Médicos brasileiros apontam equívocos nas declarações do presidente. Em outro trecho da entrevista, o texto cita que Guimarães referiu que a formação de um médico no Brasil duraria de um a seis anos.
— Um ano de medicina? Nem técnico de enfermagem forma em um ano — disse um médico que espera pelo reconhecimento de sua especialidade, teme represálias e por isso não se identifica.
Vieira completa a declaração do colega de profissão brasileiro.
— Determinações sobre carga horária impediriam qualquer pessoa de se tornar médico num tempo tão exíguo como um ano. Os cursos também duram seis anos no Brasil. Fique claro que nunca fui contra os brasileiros passarem por algum escrutínio, mas é injusto que duvidem da qualidade da formação de muitos de nós — declarou Vieira.
Outra médica brasileira em Portugal aponta o fato de o presidente indicar que parte dos médicos não está inscrita na “Ordem” brasileira.

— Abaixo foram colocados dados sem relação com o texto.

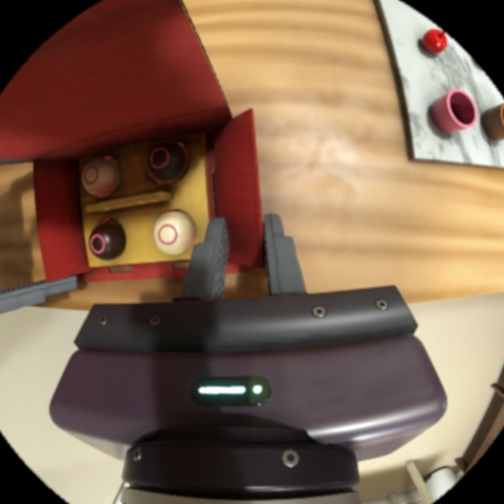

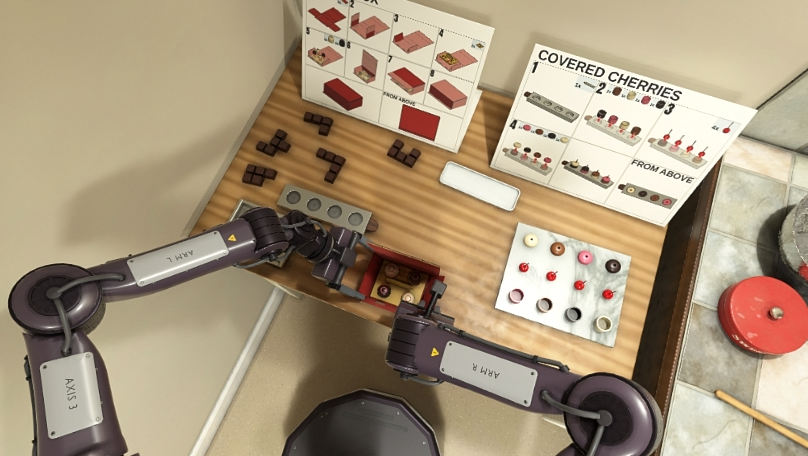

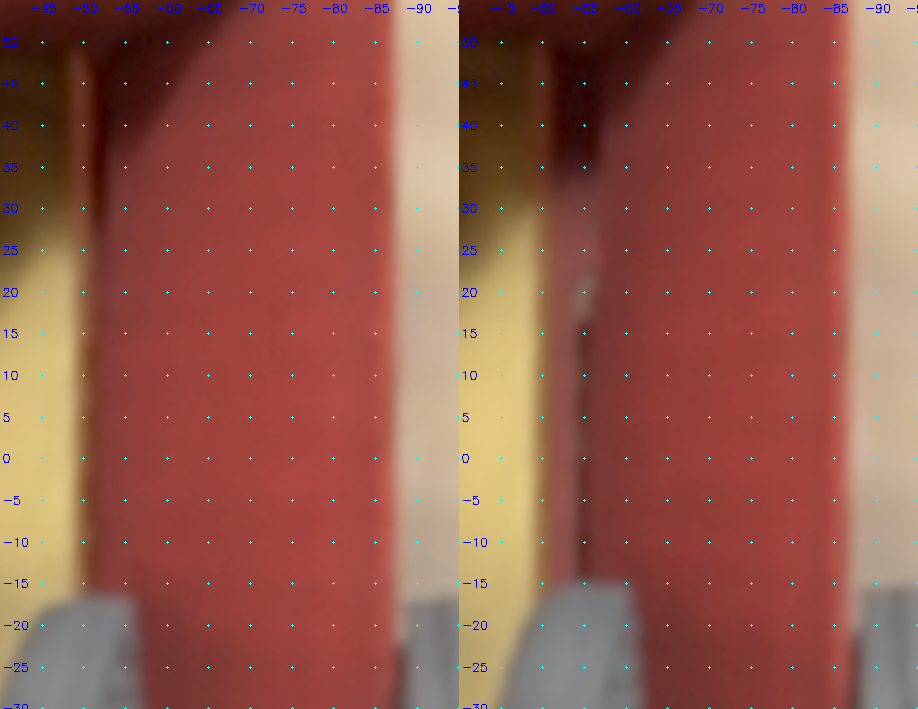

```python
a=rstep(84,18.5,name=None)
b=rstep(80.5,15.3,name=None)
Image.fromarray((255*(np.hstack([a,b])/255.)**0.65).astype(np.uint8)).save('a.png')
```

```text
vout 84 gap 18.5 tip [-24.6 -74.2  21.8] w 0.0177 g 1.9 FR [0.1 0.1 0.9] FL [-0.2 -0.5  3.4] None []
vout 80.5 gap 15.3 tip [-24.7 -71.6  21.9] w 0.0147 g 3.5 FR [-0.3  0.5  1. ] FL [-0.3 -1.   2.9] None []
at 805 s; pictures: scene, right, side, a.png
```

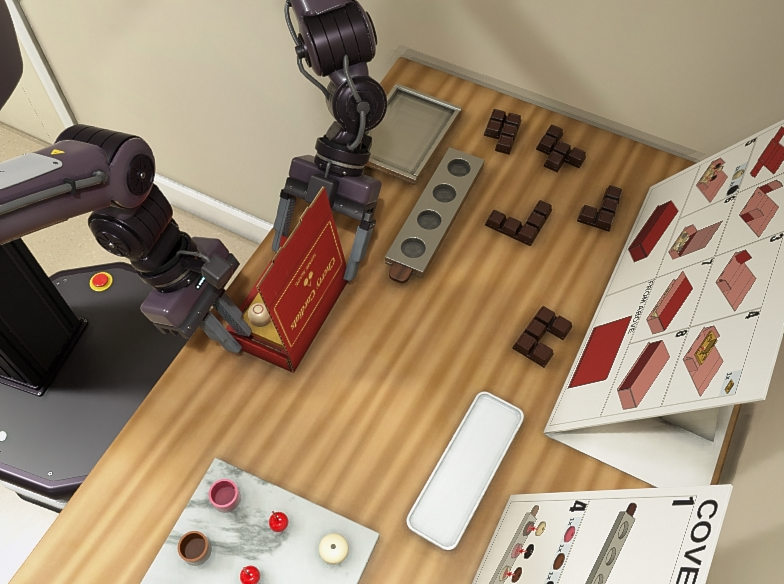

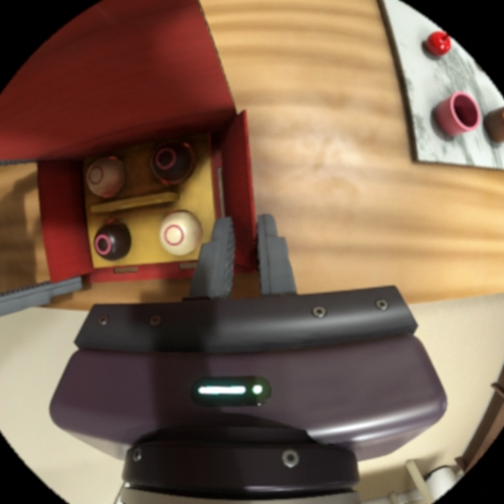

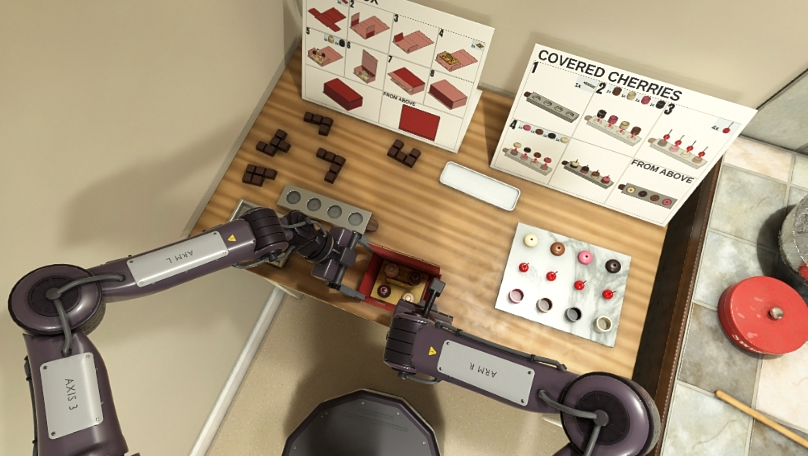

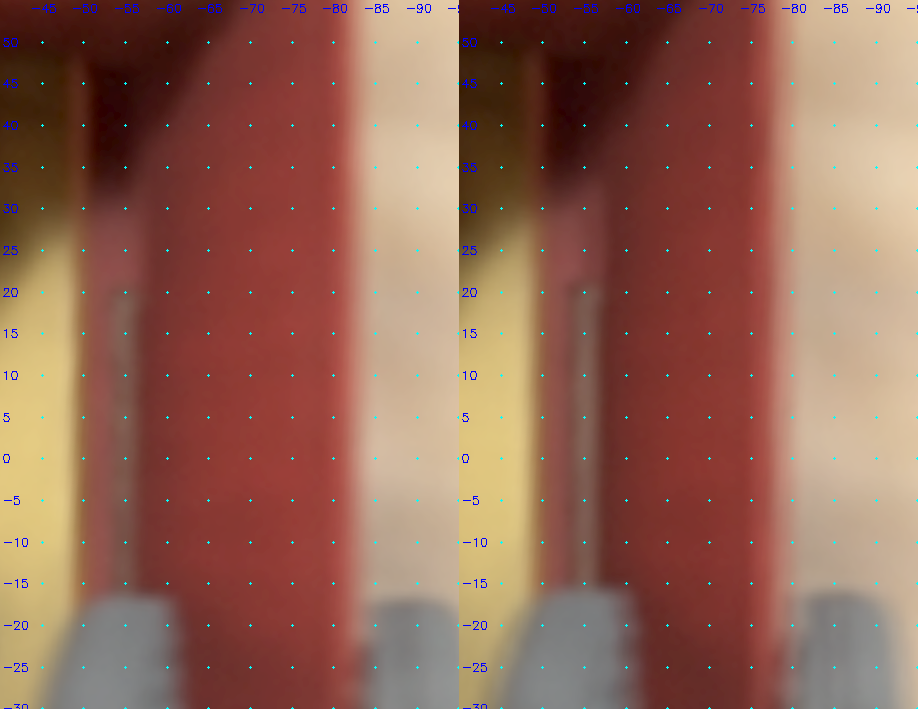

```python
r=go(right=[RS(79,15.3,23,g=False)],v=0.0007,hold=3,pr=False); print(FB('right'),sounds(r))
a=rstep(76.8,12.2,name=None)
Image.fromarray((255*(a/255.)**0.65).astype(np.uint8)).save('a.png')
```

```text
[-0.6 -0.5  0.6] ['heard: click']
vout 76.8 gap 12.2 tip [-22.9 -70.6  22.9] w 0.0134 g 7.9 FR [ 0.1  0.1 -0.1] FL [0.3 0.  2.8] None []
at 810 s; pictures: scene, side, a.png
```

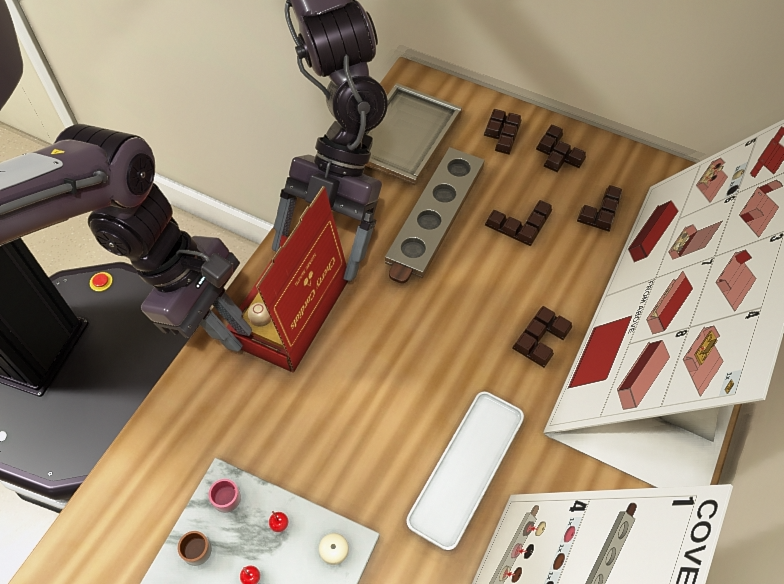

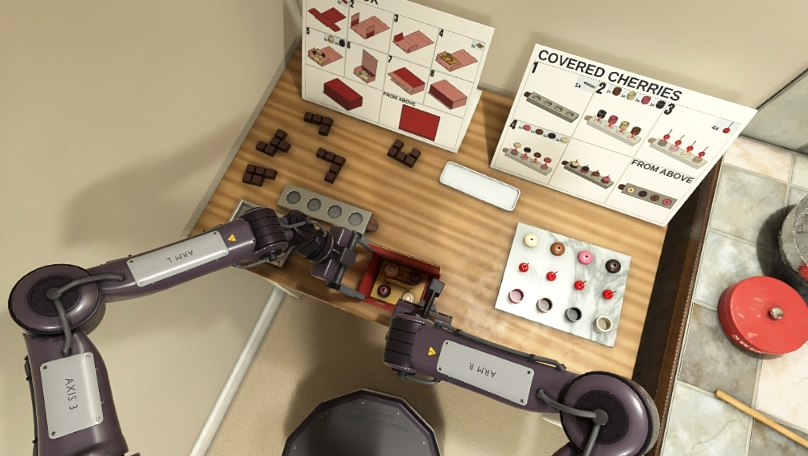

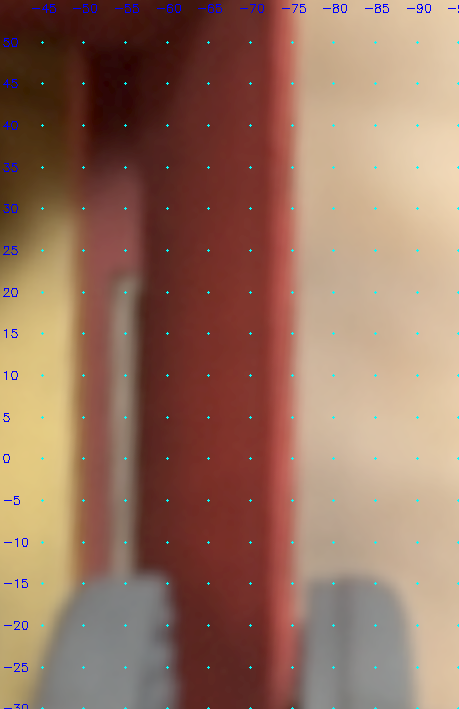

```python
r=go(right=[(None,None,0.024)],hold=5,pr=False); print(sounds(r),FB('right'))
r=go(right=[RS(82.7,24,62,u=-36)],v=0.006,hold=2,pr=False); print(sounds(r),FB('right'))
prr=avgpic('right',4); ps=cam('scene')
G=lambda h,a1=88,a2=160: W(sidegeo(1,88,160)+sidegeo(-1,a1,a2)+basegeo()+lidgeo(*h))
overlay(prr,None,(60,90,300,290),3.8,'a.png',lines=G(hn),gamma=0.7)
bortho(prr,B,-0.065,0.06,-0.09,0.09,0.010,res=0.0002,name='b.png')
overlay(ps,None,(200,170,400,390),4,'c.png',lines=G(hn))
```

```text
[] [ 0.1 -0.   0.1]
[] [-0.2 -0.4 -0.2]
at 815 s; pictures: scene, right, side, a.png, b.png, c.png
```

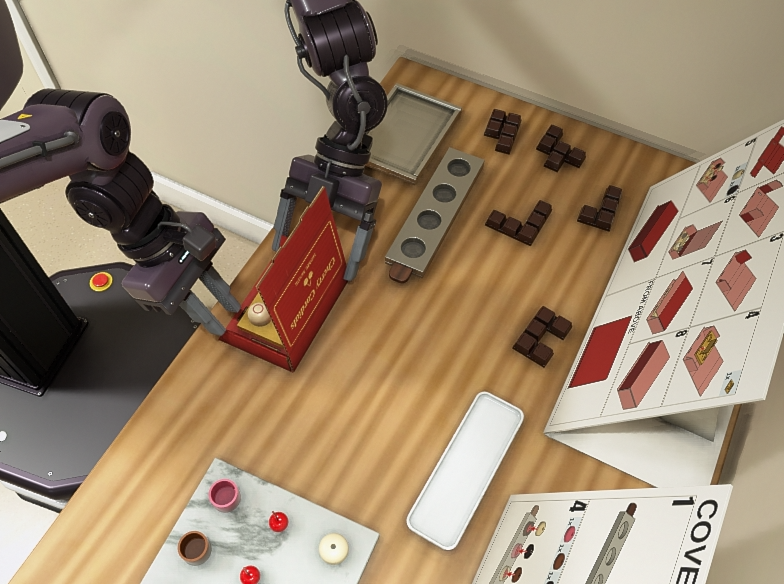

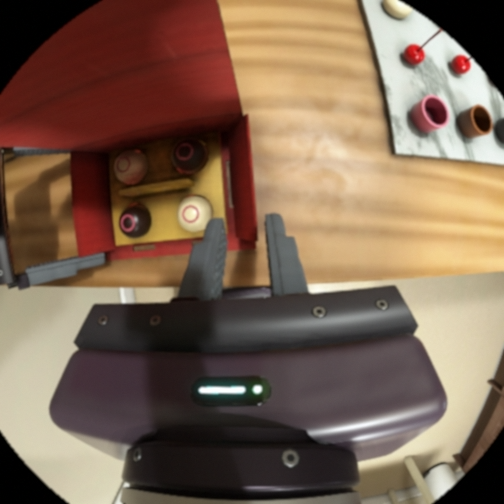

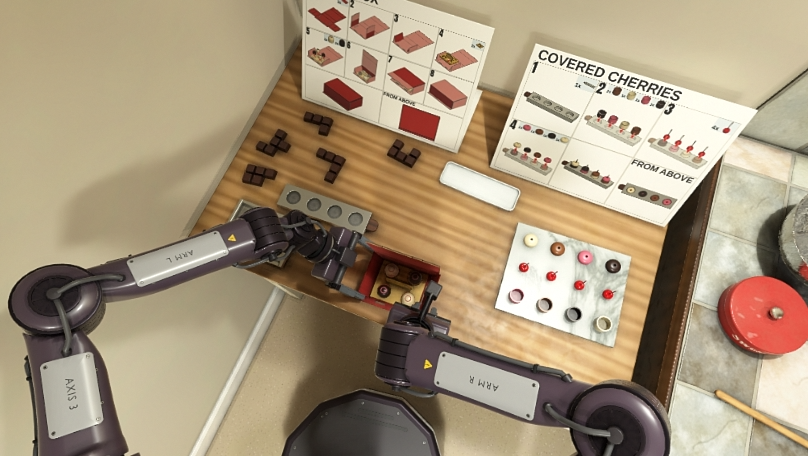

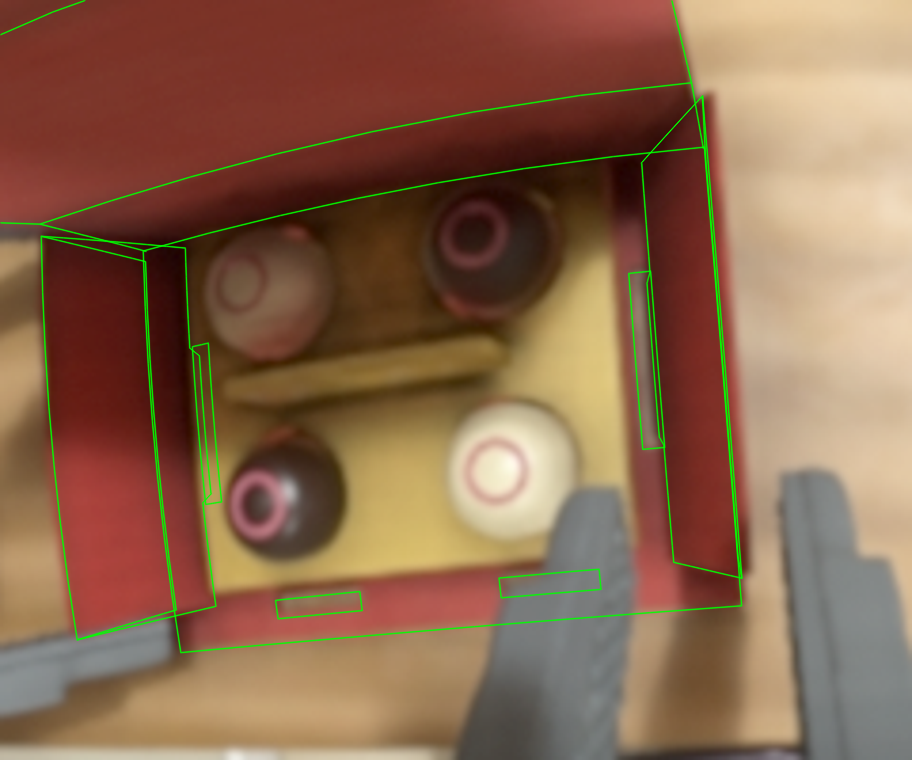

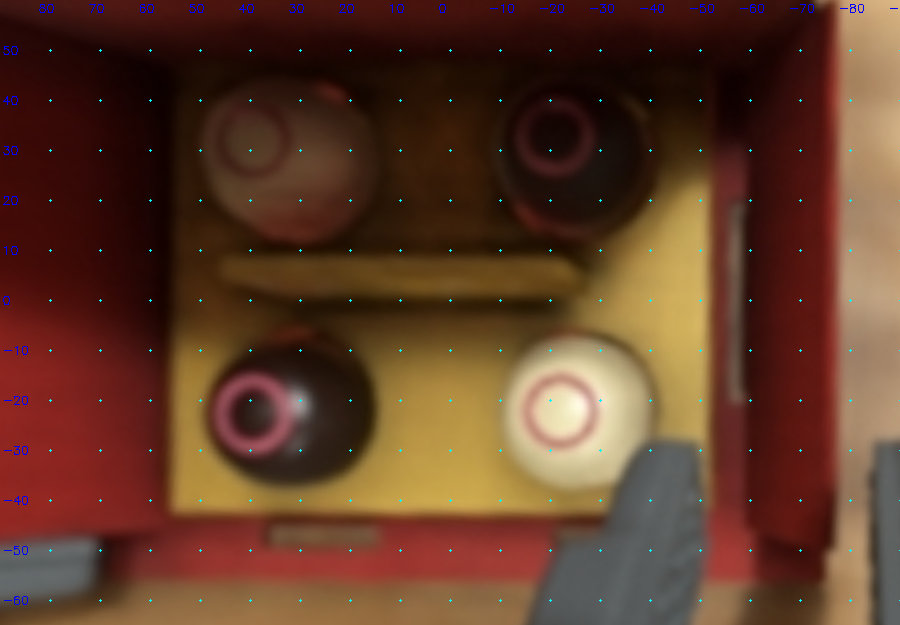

— Este senhor não sabe o que fala. Ninguém pode atuar como médico no Brasil sem estar inscrito em um (ou mais) conselho regional. Estou no internato que eles exigem para fazer residência, mesmo eu tendo feito internato médico há 16 anos e atuar como médica com autonomia aqui em Portugal há três anos. O nível do meio português deixa muito a desejar. Só não quero me indispor, porque já basta ser imigrante num país xenófobo — disse ela, que também pediu anonimato para não ser prejudicada.
Nos dados do Ministério da Ciência, Tecnologia e Ensino Superior (MCTES) publicados pela “Lusa”, Portugal aprovou 706 (42%) do total de 1,7 mil pedidos estrangeiros.
“Entre os 74,7% de pedidos apresentados por brasileiros, apenas 42,7% foram aprovados – ainda que estes representem três quartos do total de pedidos aprovados”, informou o texto.
Um médico da União Europeia tem reconhecimento automático e precisa ser aprovado em uma prova de comunicação na Ordem. Quem vem de fora do bloco tem que cumprir mais provas até conquistar a demorada autonomia para exercer clínica geral.
Para se tornar um médico especialista, um brasileiro será avaliado pelos colégios da Ordem. Os brasileiros garantiram que foram discriminados pelos responsáveis dos colégios. O presidente da Ordem admitiu que é “outro campeonato”, ainda mais moroso e “que não depende da direção, mas de cada colégio”.
No último sábado, O GLOBO publicou reportagem sobre o Serviço Nacional de Saúde (SNS) de Portugal. Em parte dela, a médica brasileira Rachel Vicente contou que não foi reconhecida como especialista após trabalhar dez anos e coordenar a unidade de tratamento intensivo (UTI) neurocirúrgica do Garcia de Orta, em Lisboa.
— Trabalhei como especialista intensivista durante seis anos ganhando como clínica. Usam estrangeiros como mão de obra barata enquanto faltam médicos especialistas de maneira geral — disse Vicente.
Procuradas, a CFM e a Ordem dos Médicos ainda não responderam.